Plano Estadual de Ciência, Tecnologia e Inovação coloca Alagoas com diferencial competitivo em relação ao Nordeste

Ao encerrar o último  workshop, dia 15 de maio, no Radisson Hotel, para a construção de agenda estratégica dentro do Plano Estadual de Ciência, Tecnologia e Inovação, o Governo de Alagoas entra na reta final para a conclusão do livro que conterá a Política Estadual de Ciência, Tecnologia e Inovação.
O workshop fez parte do projeto que está sendo desenvolvido há cinco meses pela Secretaria de Ciência, Tecnologia e Inovação (Secti) de construção do Plano Estadual de Ciência, Tecnologia e Inovação, numa parceria com o CGEE – Centro De Gestão e Estudos Estratégicos, entidade que define junto ao Ministério da Ciência, Tecnologia e Inovação as diretrizes desta área no País.

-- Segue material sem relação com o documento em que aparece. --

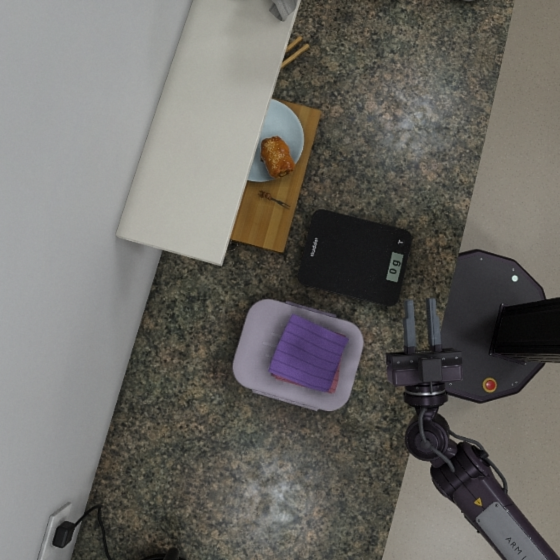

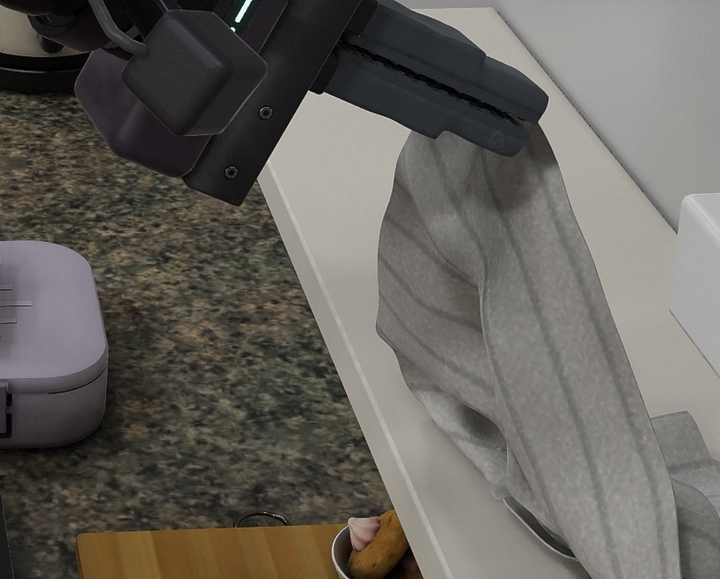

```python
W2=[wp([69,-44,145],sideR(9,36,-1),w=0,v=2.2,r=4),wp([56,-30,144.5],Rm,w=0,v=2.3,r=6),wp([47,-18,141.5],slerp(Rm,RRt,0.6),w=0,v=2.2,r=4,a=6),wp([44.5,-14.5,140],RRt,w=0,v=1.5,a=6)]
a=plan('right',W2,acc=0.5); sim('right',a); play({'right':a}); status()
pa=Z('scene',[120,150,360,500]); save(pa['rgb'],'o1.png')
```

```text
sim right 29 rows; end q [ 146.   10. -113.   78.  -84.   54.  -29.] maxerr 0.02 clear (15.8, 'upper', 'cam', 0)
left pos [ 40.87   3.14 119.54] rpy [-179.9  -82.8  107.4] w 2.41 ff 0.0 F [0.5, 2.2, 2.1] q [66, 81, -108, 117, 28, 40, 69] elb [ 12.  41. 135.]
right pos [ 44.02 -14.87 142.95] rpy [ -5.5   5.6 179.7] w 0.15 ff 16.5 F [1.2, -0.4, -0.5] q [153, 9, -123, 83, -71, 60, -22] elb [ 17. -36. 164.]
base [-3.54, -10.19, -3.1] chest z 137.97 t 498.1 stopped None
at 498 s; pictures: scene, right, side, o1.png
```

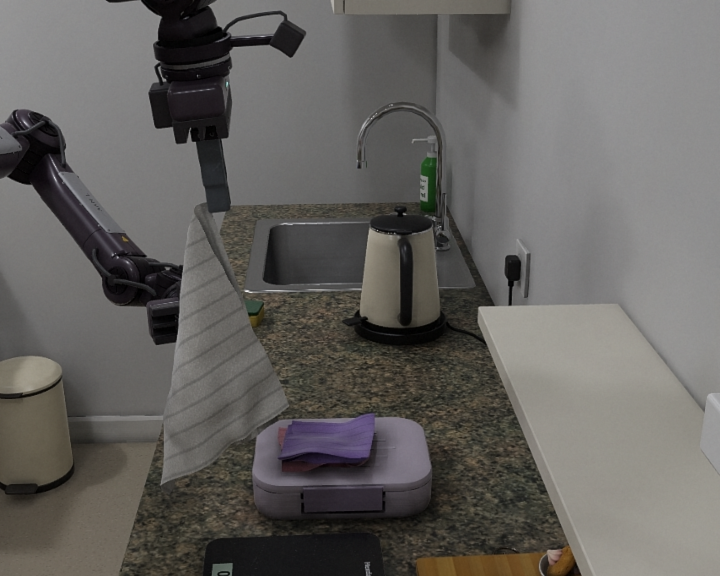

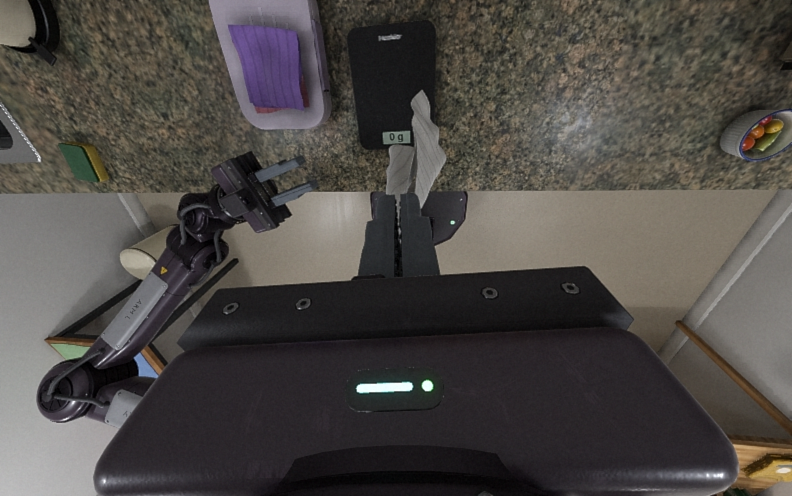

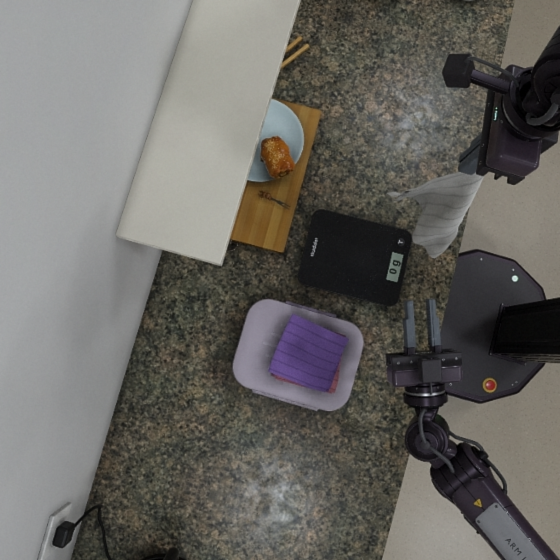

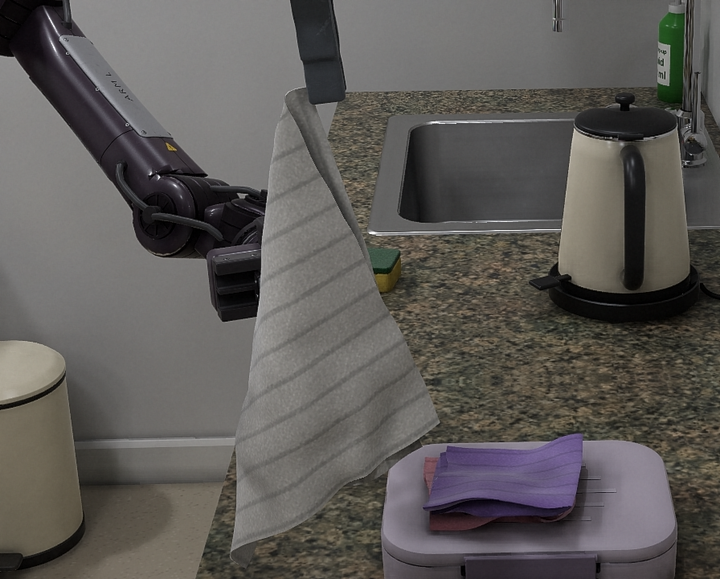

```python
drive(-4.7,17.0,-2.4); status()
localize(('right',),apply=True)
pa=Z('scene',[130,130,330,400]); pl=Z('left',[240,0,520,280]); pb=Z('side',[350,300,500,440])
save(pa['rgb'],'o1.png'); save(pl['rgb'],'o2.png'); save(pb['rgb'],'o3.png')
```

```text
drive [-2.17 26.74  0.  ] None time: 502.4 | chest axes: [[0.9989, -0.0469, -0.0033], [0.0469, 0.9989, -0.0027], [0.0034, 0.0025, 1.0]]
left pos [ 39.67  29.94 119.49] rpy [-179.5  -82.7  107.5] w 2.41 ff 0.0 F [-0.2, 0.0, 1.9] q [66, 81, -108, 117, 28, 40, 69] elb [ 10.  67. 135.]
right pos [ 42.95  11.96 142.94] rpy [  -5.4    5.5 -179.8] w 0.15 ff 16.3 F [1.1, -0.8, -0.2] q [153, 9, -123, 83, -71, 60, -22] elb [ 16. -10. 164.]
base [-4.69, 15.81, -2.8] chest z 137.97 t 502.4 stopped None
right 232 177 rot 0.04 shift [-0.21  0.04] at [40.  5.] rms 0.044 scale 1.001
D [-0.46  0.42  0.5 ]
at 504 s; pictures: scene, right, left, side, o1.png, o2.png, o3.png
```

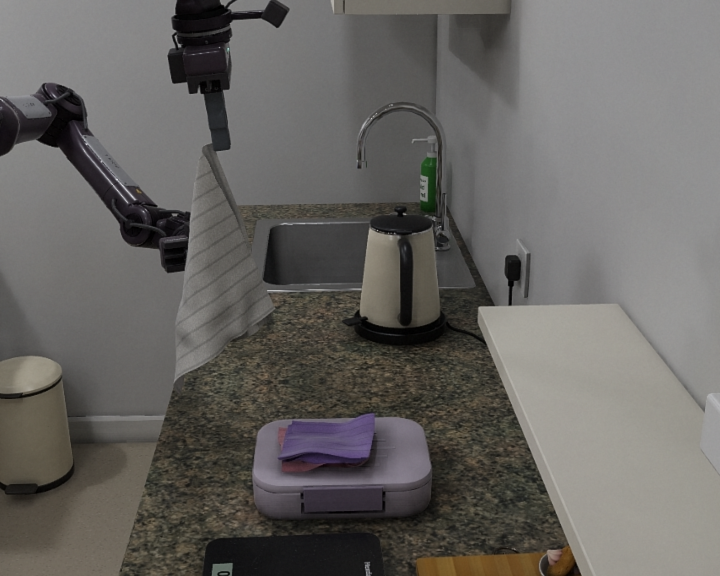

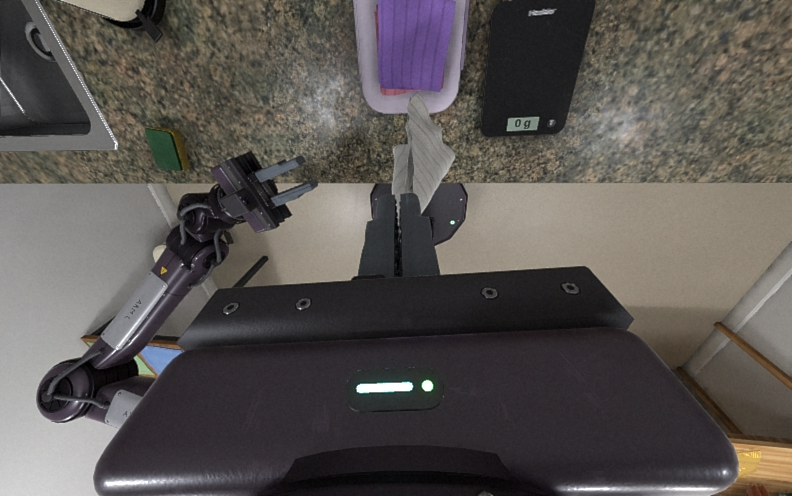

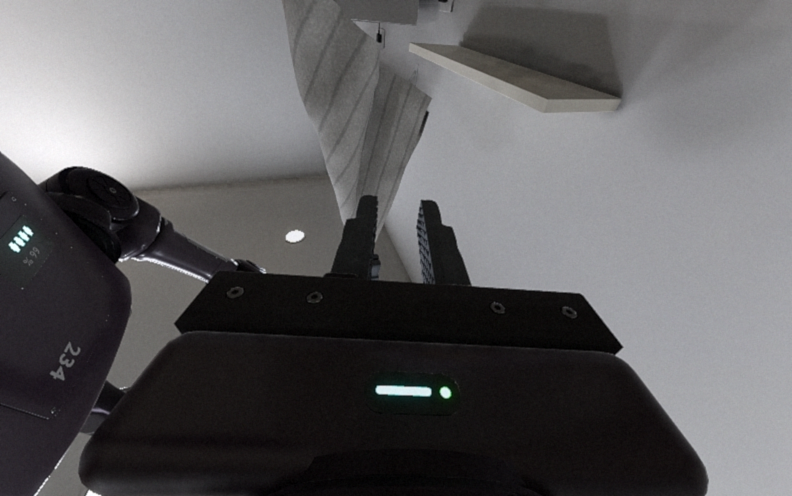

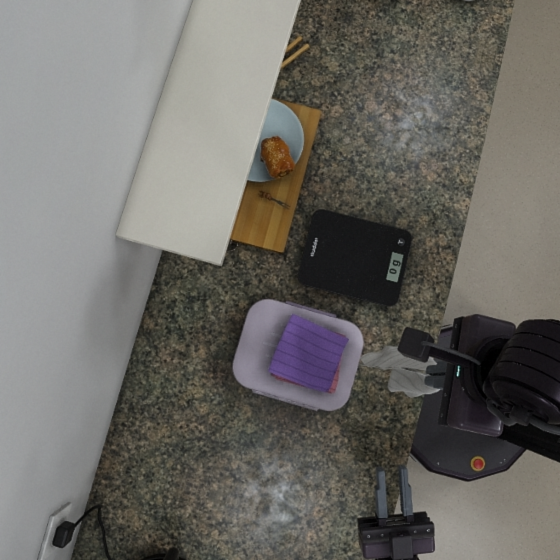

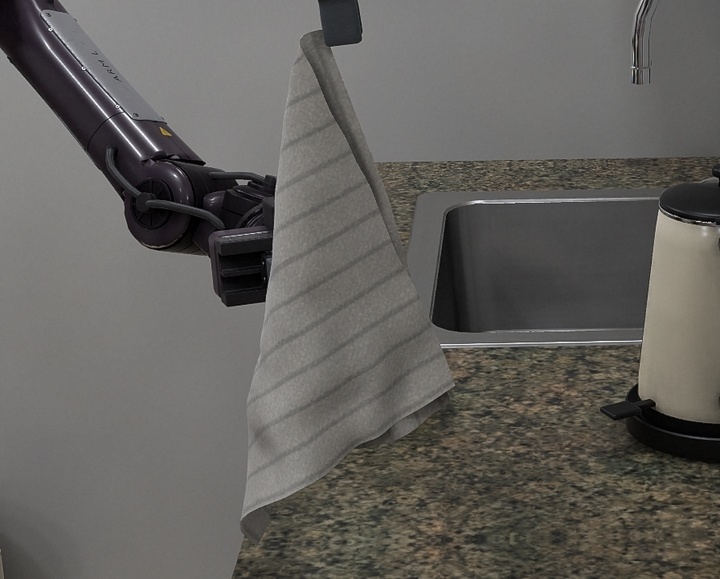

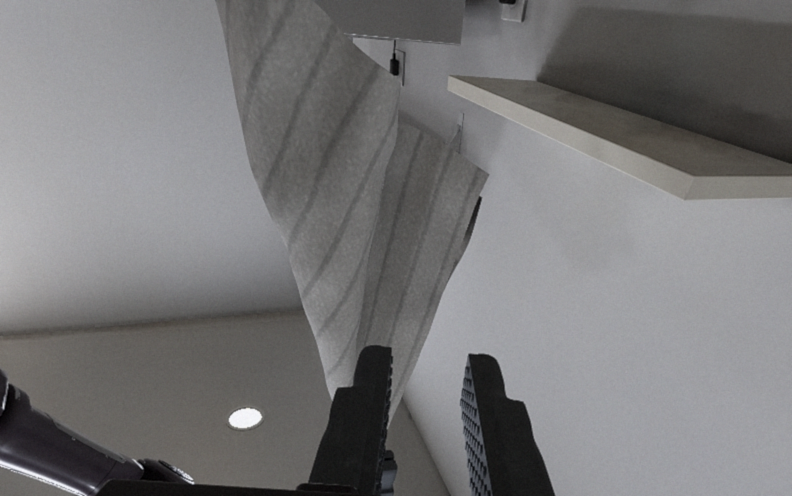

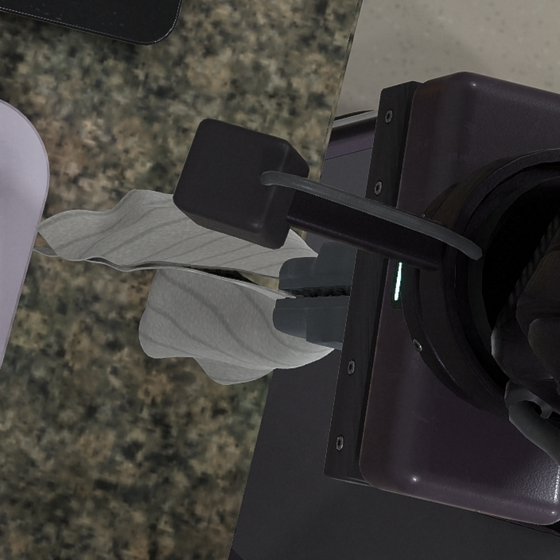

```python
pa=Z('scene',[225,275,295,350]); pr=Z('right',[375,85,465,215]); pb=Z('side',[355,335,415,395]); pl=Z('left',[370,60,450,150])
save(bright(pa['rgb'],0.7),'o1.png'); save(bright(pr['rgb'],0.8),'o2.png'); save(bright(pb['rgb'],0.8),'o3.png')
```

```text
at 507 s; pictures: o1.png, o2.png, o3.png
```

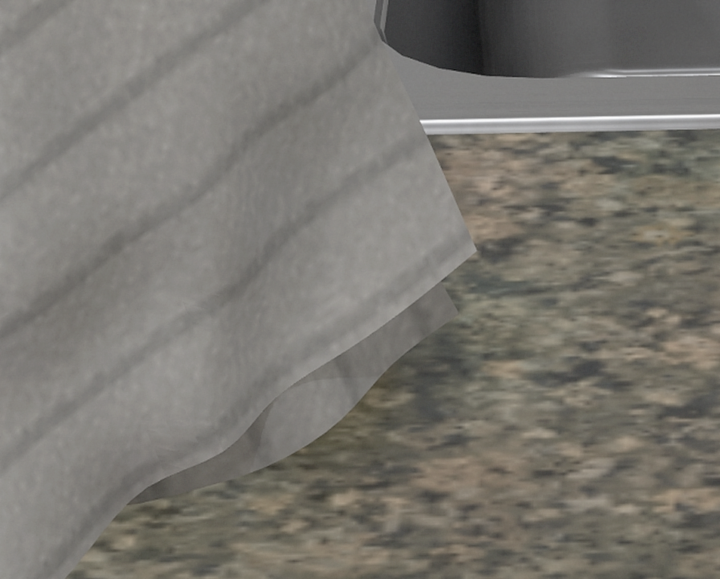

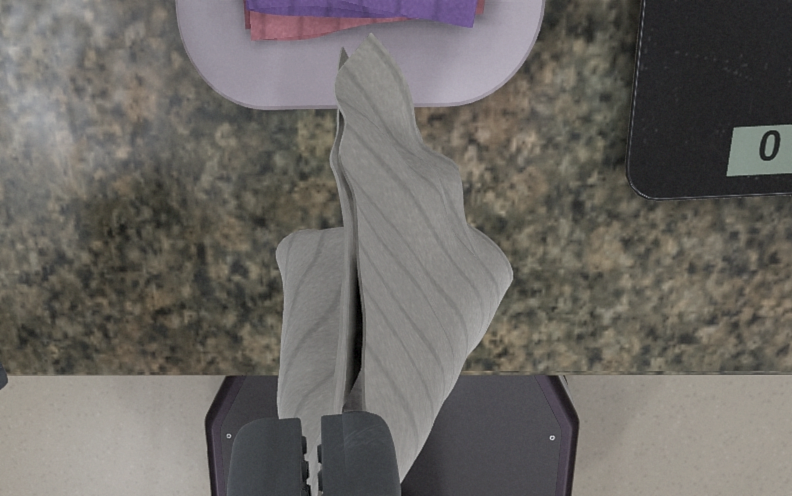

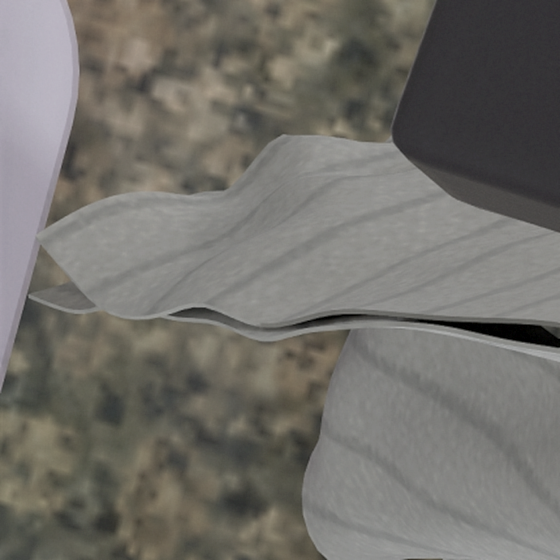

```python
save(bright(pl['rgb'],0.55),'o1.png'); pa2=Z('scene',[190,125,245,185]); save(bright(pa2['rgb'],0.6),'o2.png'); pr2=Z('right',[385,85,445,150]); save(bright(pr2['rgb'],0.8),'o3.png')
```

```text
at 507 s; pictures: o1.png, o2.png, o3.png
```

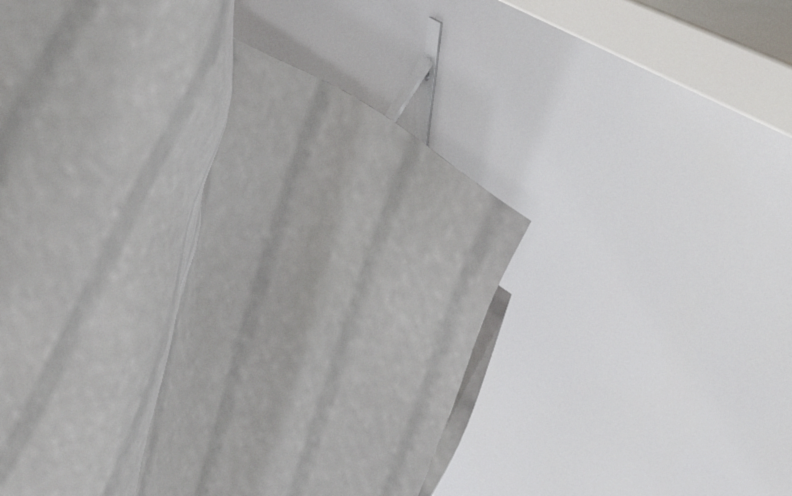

O Plano de Ciência, Tecnologia e Inovação de Alagoas é uma construção participativa e está sendo desenvolvido através da realização de oficinas de discussão sobre o tema e mais de 40 entrevistas com setores da sociedade, como professores de universidades públicas e privadas, empresários de vários setores, ouvindo entidades representativas.

A partir da definição dos maiores gargalos que impedem o desenvolvimento da Ciência, Tecnologia e Inovação no Estado, bem como as oportunidades de crescimento da área, além de priorizar diretrizes que contribuam para alavancar setores prioritários, como saúde, educação, o Plano vai ser concluído até junho com a publicação de um livro impresso e versão digital e online.

Para o secretário de Ciência, Tecnologia e Inovação de Alagoas, Eduardo Setton, o Plano é um marco para o Estado, pois dará as diretrizes de desenvolvimento de ações estratégicas que realmente representam os anseios da sociedade, pois todas as áreas representativas foram ouvidas e puderam opinar e contribuir com esse documento. ” Poucos estados no Brasil têm sua política de ciência, tecnologia e inovação definida de forma participativa. Além disso, a área, por ser transversal, poderá contribuir efetivamente com o desenvolvimento do Estado, pois saberá como e onde atuar”.

De acordo com o presidente do Conselho Nacional de Educação, José Fernandes de Lima, o qual veio a Maceió para participar do workshop, o maior diferencial da construção desse plano foi o cuidado em ouvir a sociedade para descobrir o que pensa e o que quer a respeito do tema. “Esse trabalho colocará Alagoas em outro patamar, com a possibilidade de desenvolver várias áreas a partir de diretrizes em ciência, tecnologia e inovação inclusive com a integração de diversos setores, como as instituições de ensino, com o empresarial e o Governo”.

Já o diretor do CGEE, Galvão, Alagoas ter seu plano de ciência, tecnologia e inovação, coloca o Estado alinhado às estratégias do Governo Federal, o que abre novas possibilidades inclusive de acesso a projetos e recursos federais.